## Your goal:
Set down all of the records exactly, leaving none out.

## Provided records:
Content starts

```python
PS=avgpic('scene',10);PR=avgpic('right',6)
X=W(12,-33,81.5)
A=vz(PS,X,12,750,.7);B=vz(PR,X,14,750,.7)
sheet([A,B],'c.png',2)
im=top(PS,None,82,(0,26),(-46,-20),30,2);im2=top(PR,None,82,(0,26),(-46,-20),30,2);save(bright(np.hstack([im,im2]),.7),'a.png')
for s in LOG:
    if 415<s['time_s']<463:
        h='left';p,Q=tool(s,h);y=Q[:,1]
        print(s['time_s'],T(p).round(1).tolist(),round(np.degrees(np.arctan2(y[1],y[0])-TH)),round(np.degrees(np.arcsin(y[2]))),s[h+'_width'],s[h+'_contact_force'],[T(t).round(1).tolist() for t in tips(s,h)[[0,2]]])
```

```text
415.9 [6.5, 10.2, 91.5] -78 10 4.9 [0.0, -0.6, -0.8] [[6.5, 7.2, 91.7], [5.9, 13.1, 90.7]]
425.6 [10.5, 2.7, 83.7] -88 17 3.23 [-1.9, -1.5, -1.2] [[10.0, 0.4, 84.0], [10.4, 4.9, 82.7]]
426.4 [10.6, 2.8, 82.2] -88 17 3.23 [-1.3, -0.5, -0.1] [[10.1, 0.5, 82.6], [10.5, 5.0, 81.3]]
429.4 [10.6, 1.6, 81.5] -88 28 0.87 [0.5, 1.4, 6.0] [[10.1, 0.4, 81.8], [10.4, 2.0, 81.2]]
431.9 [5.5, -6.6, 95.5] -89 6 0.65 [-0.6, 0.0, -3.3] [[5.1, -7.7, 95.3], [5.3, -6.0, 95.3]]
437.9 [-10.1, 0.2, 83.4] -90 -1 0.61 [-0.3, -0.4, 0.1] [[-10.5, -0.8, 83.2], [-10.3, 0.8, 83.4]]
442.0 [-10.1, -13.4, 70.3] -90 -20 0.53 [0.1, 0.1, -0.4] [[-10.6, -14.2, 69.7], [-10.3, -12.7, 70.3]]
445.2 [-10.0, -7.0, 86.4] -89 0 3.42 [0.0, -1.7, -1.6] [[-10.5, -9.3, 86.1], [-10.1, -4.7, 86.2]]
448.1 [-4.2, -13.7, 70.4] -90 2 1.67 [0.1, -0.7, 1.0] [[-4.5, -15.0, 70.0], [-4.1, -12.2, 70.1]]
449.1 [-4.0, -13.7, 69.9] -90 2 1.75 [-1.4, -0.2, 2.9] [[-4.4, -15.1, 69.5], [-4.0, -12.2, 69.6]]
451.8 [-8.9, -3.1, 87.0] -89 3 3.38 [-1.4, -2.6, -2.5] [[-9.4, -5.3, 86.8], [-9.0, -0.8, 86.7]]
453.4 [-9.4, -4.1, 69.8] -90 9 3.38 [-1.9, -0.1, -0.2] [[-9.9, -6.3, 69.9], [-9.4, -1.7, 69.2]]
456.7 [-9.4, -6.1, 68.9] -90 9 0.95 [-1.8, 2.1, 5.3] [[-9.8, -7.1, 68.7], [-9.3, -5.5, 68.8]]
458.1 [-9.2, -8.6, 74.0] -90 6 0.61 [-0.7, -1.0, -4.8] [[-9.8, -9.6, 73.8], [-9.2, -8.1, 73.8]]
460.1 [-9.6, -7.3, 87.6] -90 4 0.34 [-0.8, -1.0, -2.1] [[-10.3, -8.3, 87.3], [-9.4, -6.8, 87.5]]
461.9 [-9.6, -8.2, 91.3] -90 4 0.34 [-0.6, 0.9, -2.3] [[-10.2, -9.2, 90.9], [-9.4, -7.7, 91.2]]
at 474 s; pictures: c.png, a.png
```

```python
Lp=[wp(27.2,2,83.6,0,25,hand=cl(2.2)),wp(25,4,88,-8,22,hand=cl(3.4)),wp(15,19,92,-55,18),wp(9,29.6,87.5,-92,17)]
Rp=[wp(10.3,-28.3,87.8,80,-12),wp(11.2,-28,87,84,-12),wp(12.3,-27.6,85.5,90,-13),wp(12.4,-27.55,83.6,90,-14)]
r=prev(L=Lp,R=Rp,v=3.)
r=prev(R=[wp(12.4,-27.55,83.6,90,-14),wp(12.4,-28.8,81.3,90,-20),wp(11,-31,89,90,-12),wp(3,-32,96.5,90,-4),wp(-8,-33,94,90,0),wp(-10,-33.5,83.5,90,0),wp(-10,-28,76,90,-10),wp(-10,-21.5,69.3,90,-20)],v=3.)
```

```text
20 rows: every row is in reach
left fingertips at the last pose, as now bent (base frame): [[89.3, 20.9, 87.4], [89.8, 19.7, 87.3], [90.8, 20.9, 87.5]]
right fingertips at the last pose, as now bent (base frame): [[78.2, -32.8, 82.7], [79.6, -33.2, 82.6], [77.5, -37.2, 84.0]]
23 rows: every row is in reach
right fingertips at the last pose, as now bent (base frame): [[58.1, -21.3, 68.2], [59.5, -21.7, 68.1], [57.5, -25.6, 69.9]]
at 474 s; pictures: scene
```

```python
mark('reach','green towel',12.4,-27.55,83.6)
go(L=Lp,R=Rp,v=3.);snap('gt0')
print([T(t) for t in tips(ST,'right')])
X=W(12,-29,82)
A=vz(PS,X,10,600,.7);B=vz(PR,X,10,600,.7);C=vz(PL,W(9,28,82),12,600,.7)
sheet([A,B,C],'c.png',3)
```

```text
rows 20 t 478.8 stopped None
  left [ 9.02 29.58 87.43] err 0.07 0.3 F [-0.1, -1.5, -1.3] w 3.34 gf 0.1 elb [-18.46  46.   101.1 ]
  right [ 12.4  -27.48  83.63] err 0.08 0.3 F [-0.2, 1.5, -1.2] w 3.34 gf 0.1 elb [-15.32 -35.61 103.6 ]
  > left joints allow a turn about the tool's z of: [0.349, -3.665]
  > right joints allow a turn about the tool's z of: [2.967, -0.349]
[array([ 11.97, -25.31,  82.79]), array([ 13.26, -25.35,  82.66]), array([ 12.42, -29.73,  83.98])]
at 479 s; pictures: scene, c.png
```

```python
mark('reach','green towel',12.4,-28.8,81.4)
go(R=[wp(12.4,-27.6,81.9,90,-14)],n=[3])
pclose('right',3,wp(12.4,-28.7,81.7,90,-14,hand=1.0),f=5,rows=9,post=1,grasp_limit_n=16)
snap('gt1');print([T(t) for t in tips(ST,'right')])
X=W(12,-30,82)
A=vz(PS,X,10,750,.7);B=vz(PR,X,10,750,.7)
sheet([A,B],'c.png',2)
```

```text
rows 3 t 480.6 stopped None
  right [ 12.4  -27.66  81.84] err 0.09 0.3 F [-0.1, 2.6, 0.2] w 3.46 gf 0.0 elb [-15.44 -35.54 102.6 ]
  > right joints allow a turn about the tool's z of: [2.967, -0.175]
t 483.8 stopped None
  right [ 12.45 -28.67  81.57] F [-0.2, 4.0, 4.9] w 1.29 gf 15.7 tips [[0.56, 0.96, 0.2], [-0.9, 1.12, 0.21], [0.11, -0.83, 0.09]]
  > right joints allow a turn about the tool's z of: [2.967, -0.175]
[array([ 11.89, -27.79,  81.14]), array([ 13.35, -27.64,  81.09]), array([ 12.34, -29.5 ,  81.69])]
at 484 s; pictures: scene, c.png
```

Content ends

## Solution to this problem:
```python
PS=avgpic('scene',10);PR=avgpic('right',6)
X=W(12,-33,81.5)
A=vz(PS,X,12,750,.7);B=vz(PR,X,14,750,.7)
sheet([A,B],'c.png',2)
im=top(PS,None,82,(0,26),(-46,-20),30,2);im2=top(PR,None,82,(0,26),(-46,-20),30,2);save(bright(np.hstack([im,im2]),.7),'a.png')
for s in LOG:
    if 415<s['time_s']<463:
        h='left';p,Q=tool(s,h);y=Q[:,1]
        print(s['time_s'],T(p).round(1).tolist(),round(np.degrees(np.arctan2(y[1],y[0])-TH)),round(np.degrees(np.arcsin(y[2]))),s[h+'_width'],s[h+'_contact_force'],[T(t).round(1).tolist() for t in tips(s,h)[[0,2]]])
```

```text
415.9 [6.5, 10.2, 91.5] -78 10 4.9 [0.0, -0.6, -0.8] [[6.5, 7.2, 91.7], [5.9, 13.1, 90.7]]
425.6 [10.5, 2.7, 83.7] -88 17 3.23 [-1.9, -1.5, -1.2] [[10.0, 0.4, 84.0], [10.4, 4.9, 82.7]]
426.4 [10.6, 2.8, 82.2] -88 17 3.23 [-1.3, -0.5, -0.1] [[10.1, 0.5, 82.6], [10.5, 5.0, 81.3]]
429.4 [10.6, 1.6, 81.5] -88 28 0.87 [0.5, 1.4, 6.0] [[10.1, 0.4, 81.8], [10.4, 2.0, 81.2]]
431.9 [5.5, -6.6, 95.5] -89 6 0.65 [-0.6, 0.0, -3.3] [[5.1, -7.7, 95.3], [5.3, -6.0, 95.3]]
437.9 [-10.1, 0.2, 83.4] -90 -1 0.61 [-0.3, -0.4, 0.1] [[-10.5, -0.8, 83.2], [-10.3, 0.8, 83.4]]
442.0 [-10.1, -13.4, 70.3] -90 -20 0.53 [0.1, 0.1, -0.4] [[-10.6, -14.2, 69.7], [-10.3, -12.7, 70.3]]
445.2 [-10.0, -7.0, 86.4] -89 0 3.42 [0.0, -1.7, -1.6] [[-10.5, -9.3, 86.1], [-10.1, -4.7, 86.2]]
448.1 [-4.2, -13.7, 70.4] -90 2 1.67 [0.1, -0.7, 1.0] [[-4.5, -15.0, 70.0], [-4.1, -12.2, 70.1]]
449.1 [-4.0, -13.7, 69.9] -90 2 1.75 [-1.4, -0.2, 2.9] [[-4.4, -15.1, 69.5], [-4.0, -12.2, 69.6]]
451.8 [-8.9, -3.1, 87.0] -89 3 3.38 [-1.4, -2.6, -2.5] [[-9.4, -5.3, 86.8], [-9.0, -0.8, 86.7]]
453.4 [-9.4, -4.1, 69.8] -90 9 3.38 [-1.9, -0.1, -0.2] [[-9.9, -6.3, 69.9], [-9.4, -1.7, 69.2]]
456.7 [-9.4, -6.1, 68.9] -90 9 0.95 [-1.8, 2.1, 5.3] [[-9.8, -7.1, 68.7], [-9.3, -5.5, 68.8]]
458.1 [-9.2, -8.6, 74.0] -90 6 0.61 [-0.7, -1.0, -4.8] [[-9.8, -9.6, 73.8], [-9.2, -8.1, 73.8]]
460.1 [-9.6, -7.3, 87.6] -90 4 0.34 [-0.8, -1.0, -2.1] [[-10.3, -8.3, 87.3], [-9.4, -6.8, 87.5]]
461.9 [-9.6, -8.2, 91.3] -90 4 0.34 [-0.6, 0.9, -2.3] [[-10.2, -9.2, 90.9], [-9.4, -7.7, 91.2]]
at 474 s; pictures: c.png, a.png
```

```python
Lp=[wp(27.2,2,83.6,0,25,hand=cl(2.2)),wp(25,4,88,-8,22,hand=cl(3.4)),wp(15,19,92,-55,18),wp(9,29.6,87.5,-92,17)]
Rp=[wp(10.3,-28.3,87.8,80,-12),wp(11.2,-28,87,84,-12),wp(12.3,-27.6,85.5,90,-13),wp(12.4,-27.55,83.6,90,-14)]
r=prev(L=Lp,R=Rp,v=3.)
r=prev(R=[wp(12.4,-27.55,83.6,90,-14),wp(12.4,-28.8,81.3,90,-20),wp(11,-31,89,90,-12),wp(3,-32,96.5,90,-4),wp(-8,-33,94,90,0),wp(-10,-33.5,83.5,90,0),wp(-10,-28,76,90,-10),wp(-10,-21.5,69.3,90,-20)],v=3.)
```

```text
20 rows: every row is in reach
left fingertips at the last pose, as now bent (base frame): [[89.3, 20.9, 87.4], [89.8, 19.7, 87.3], [90.8, 20.9, 87.5]]
right fingertips at the last pose, as now bent (base frame): [[78.2, -32.8, 82.7], [79.6, -33.2, 82.6], [77.5, -37.2, 84.0]]
23 rows: every row is in reach
right fingertips at the last pose, as now bent (base frame): [[58.1, -21.3, 68.2], [59.5, -21.7, 68.1], [57.5, -25.6, 69.9]]
at 474 s; pictures: scene
```

```python
mark('reach','green towel',12.4,-27.55,83.6)
go(L=Lp,R=Rp,v=3.);snap('gt0')
print([T(t) for t in tips(ST,'right')])
X=W(12,-29,82)
A=vz(PS,X,10,600,.7);B=vz(PR,X,10,600,.7);C=vz(PL,W(9,28,82),12,600,.7)
sheet([A,B,C],'c.png',3)
```

```text
rows 20 t 478.8 stopped None
  left [ 9.02 29.58 87.43] err 0.07 0.3 F [-0.1, -1.5, -1.3] w 3.34 gf 0.1 elb [-18.46  46.   101.1 ]
  right [ 12.4  -27.48  83.63] err 0.08 0.3 F [-0.2, 1.5, -1.2] w 3.34 gf 0.1 elb [-15.32 -35.61 103.6 ]
  > left joints allow a turn about the tool's z of: [0.349, -3.665]
  > right joints allow a turn about the tool's z of: [2.967, -0.349]
[array([ 11.97, -25.31,  82.79]), array([ 13.26, -25.35,  82.66]), array([ 12.42, -29.73,  83.98])]
at 479 s; pictures: scene, c.png
```

```python
mark('reach','green towel',12.4,-28.8,81.4)
go(R=[wp(12.4,-27.6,81.9,90,-14)],n=[3])
pclose('right',3,wp(12.4,-28.7,81.7,90,-14,hand=1.0),f=5,rows=9,post=1,grasp_limit_n=16)
snap('gt1');print([T(t) for t in tips(ST,'right')])
X=W(12,-30,82)
A=vz(PS,X,10,750,.7);B=vz(PR,X,10,750,.7)
sheet([A,B],'c.png',2)
```

```text
rows 3 t 480.6 stopped None
  right [ 12.4  -27.66  81.84] err 0.09 0.3 F [-0.1, 2.6, 0.2] w 3.46 gf 0.0 elb [-15.44 -35.54 102.6 ]
  > right joints allow a turn about the tool's z of: [2.967, -0.175]
t 483.8 stopped None
  right [ 12.45 -28.67  81.57] F [-0.2, 4.0, 4.9] w 1.29 gf 15.7 tips [[0.56, 0.96, 0.2], [-0.9, 1.12, 0.21], [0.11, -0.83, 0.09]]
  > right joints allow a turn about the tool's z of: [2.967, -0.175]
[array([ 11.89, -27.79,  81.14]), array([ 13.35, -27.64,  81.09]), array([ 12.34, -29.5 ,  81.69])]
at 484 s; pictures: scene, c.png
```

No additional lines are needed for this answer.